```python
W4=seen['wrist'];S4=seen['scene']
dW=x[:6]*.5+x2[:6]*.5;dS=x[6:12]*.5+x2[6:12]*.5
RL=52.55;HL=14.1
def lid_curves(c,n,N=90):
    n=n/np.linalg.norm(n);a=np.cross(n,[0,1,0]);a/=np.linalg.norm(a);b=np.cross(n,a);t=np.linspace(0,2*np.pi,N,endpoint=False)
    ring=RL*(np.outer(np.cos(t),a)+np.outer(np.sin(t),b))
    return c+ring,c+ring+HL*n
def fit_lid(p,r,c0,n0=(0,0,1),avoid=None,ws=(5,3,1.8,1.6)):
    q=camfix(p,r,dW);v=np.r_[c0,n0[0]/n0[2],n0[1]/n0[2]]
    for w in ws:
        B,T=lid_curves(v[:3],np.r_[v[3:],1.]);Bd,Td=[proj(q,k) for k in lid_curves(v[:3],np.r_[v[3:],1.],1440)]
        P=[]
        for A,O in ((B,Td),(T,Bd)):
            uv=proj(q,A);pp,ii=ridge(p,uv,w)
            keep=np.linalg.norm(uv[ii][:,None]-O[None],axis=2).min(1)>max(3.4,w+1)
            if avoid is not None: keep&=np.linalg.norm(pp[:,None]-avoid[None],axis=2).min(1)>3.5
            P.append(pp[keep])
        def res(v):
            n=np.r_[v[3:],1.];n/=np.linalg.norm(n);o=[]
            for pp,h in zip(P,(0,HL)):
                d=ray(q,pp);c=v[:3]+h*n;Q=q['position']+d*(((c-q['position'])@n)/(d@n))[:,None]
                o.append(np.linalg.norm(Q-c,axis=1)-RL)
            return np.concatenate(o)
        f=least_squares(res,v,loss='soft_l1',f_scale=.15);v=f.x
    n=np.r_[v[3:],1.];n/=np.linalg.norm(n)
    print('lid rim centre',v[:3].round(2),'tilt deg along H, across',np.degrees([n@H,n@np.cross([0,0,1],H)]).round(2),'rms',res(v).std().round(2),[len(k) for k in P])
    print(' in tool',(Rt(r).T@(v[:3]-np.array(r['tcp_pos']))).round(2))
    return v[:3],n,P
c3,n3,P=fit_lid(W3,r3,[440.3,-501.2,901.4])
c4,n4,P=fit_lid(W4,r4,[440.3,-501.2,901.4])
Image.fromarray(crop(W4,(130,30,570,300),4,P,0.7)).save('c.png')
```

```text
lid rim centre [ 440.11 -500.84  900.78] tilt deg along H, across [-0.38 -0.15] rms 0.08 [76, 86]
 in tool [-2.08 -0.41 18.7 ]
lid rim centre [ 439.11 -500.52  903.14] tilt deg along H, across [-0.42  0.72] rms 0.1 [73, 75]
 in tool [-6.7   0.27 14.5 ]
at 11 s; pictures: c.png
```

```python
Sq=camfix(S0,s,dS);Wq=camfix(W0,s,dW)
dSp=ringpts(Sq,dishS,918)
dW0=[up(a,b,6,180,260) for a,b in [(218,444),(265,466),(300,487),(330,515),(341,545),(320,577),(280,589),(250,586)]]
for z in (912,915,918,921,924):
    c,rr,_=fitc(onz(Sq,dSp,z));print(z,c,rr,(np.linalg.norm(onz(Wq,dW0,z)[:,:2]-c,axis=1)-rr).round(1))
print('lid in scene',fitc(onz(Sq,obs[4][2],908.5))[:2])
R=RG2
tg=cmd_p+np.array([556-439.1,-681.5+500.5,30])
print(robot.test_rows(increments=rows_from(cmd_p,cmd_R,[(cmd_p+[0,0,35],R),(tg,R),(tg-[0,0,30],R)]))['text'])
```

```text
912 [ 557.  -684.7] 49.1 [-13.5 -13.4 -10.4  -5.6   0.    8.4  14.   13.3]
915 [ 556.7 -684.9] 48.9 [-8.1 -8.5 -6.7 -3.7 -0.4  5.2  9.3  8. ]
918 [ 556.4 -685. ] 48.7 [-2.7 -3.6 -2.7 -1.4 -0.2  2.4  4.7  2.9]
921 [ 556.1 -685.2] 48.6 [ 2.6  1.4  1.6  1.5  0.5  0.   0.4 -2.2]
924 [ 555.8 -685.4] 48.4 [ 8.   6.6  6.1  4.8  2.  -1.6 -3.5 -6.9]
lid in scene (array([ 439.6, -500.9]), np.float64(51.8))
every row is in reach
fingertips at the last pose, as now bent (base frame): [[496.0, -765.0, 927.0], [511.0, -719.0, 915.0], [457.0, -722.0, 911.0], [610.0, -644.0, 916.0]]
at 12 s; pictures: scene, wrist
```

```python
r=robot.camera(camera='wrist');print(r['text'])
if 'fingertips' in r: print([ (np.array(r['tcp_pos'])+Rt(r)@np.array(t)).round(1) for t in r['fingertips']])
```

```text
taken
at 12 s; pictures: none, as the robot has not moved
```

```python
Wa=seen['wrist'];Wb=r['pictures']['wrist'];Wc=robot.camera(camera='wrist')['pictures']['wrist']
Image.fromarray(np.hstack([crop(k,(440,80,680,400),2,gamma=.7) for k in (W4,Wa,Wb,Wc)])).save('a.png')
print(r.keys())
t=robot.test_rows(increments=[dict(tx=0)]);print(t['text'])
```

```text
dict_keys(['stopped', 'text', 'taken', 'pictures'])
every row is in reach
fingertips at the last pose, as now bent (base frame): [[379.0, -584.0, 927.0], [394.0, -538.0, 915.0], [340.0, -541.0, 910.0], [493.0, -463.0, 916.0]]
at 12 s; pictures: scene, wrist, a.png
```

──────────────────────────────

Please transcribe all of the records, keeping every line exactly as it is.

```python
W4=seen['wrist'];S4=seen['scene']
dW=x[:6]*.5+x2[:6]*.5;dS=x[6:12]*.5+x2[6:12]*.5
RL=52.55;HL=14.1
def lid_curves(c,n,N=90):
    n=n/np.linalg.norm(n);a=np.cross(n,[0,1,0]);a/=np.linalg.norm(a);b=np.cross(n,a);t=np.linspace(0,2*np.pi,N,endpoint=False)
    ring=RL*(np.outer(np.cos(t),a)+np.outer(np.sin(t),b))
    return c+ring,c+ring+HL*n
def fit_lid(p,r,c0,n0=(0,0,1),avoid=None,ws=(5,3,1.8,1.6)):
    q=camfix(p,r,dW);v=np.r_[c0,n0[0]/n0[2],n0[1]/n0[2]]
    for w in ws:
        B,T=lid_curves(v[:3],np.r_[v[3:],1.]);Bd,Td=[proj(q,k) for k in lid_curves(v[:3],np.r_[v[3:],1.],1440)]
        P=[]
        for A,O in ((B,Td),(T,Bd)):
            uv=proj(q,A);pp,ii=ridge(p,uv,w)
            keep=np.linalg.norm(uv[ii][:,None]-O[None],axis=2).min(1)>max(3.4,w+1)
            if avoid is not None: keep&=np.linalg.norm(pp[:,None]-avoid[None],axis=2).min(1)>3.5
            P.append(pp[keep])
        def res(v):
            n=np.r_[v[3:],1.];n/=np.linalg.norm(n);o=[]
            for pp,h in zip(P,(0,HL)):
                d=ray(q,pp);c=v[:3]+h*n;Q=q['position']+d*(((c-q['position'])@n)/(d@n))[:,None]
                o.append(np.linalg.norm(Q-c,axis=1)-RL)
            return np.concatenate(o)
        f=least_squares(res,v,loss='soft_l1',f_scale=.15);v=f.x
    n=np.r_[v[3:],1.];n/=np.linalg.norm(n)
    print('lid rim centre',v[:3].round(2),'tilt deg along H, across',np.degrees([n@H,n@np.cross([0,0,1],H)]).round(2),'rms',res(v).std().round(2),[len(k) for k in P])
    print(' in tool',(Rt(r).T@(v[:3]-np.array(r['tcp_pos']))).round(2))
    return v[:3],n,P
c3,n3,P=fit_lid(W3,r3,[440.3,-501.2,901.4])
c4,n4,P=fit_lid(W4,r4,[440.3,-501.2,901.4])
Image.fromarray(crop(W4,(130,30,570,300),4,P,0.7)).save('c.png')
```

```text
lid rim centre [ 440.11 -500.84  900.78] tilt deg along H, across [-0.38 -0.15] rms 0.08 [76, 86]
 in tool [-2.08 -0.41 18.7 ]
lid rim centre [ 439.11 -500.52  903.14] tilt deg along H, across [-0.42  0.72] rms 0.1 [73, 75]
 in tool [-6.7   0.27 14.5 ]
at 11 s; pictures: c.png
```

```python
Sq=camfix(S0,s,dS);Wq=camfix(W0,s,dW)
dSp=ringpts(Sq,dishS,918)
dW0=[up(a,b,6,180,260) for a,b in [(218,444),(265,466),(300,487),(330,515),(341,545),(320,577),(280,589),(250,586)]]
for z in (912,915,918,921,924):
    c,rr,_=fitc(onz(Sq,dSp,z));print(z,c,rr,(np.linalg.norm(onz(Wq,dW0,z)[:,:2]-c,axis=1)-rr).round(1))
print('lid in scene',fitc(onz(Sq,obs[4][2],908.5))[:2])
R=RG2
tg=cmd_p+np.array([556-439.1,-681.5+500.5,30])
print(robot.test_rows(increments=rows_from(cmd_p,cmd_R,[(cmd_p+[0,0,35],R),(tg,R),(tg-[0,0,30],R)]))['text'])
```

```text
912 [ 557.  -684.7] 49.1 [-13.5 -13.4 -10.4  -5.6   0.    8.4  14.   13.3]
915 [ 556.7 -684.9] 48.9 [-8.1 -8.5 -6.7 -3.7 -0.4  5.2  9.3  8. ]
918 [ 556.4 -685. ] 48.7 [-2.7 -3.6 -2.7 -1.4 -0.2  2.4  4.7  2.9]
921 [ 556.1 -685.2] 48.6 [ 2.6  1.4  1.6  1.5  0.5  0.   0.4 -2.2]
924 [ 555.8 -685.4] 48.4 [ 8.   6.6  6.1  4.8  2.  -1.6 -3.5 -6.9]
lid in scene (array([ 439.6, -500.9]), np.float64(51.8))
every row is in reach
fingertips at the last pose, as now bent (base frame): [[496.0, -765.0, 927.0], [511.0, -719.0, 915.0], [457.0, -722.0, 911.0], [610.0, -644.0, 916.0]]
at 12 s; pictures: scene, wrist
```

```python
r=robot.camera(camera='wrist');print(r['text'])
if 'fingertips' in r: print([ (np.array(r['tcp_pos'])+Rt(r)@np.array(t)).round(1) for t in r['fingertips']])
```

```text
taken
at 12 s; pictures: none, as the robot has not moved
```

```python
Wa=seen['wrist'];Wb=r['pictures']['wrist'];Wc=robot.camera(camera='wrist')['pictures']['wrist']
Image.fromarray(np.hstack([crop(k,(440,80,680,400),2,gamma=.7) for k in (W4,Wa,Wb,Wc)])).save('a.png')
print(r.keys())
t=robot.test_rows(increments=[dict(tx=0)]);print(t['text'])
```

```text
dict_keys(['stopped', 'text', 'taken', 'pictures'])
every row is in reach
fingertips at the last pose, as now bent (base frame): [[379.0, -584.0, 927.0], [394.0, -538.0, 915.0], [340.0, -541.0, 910.0], [493.0, -463.0, 916.0]]
at 12 s; pictures: scene, wrist, a.png
```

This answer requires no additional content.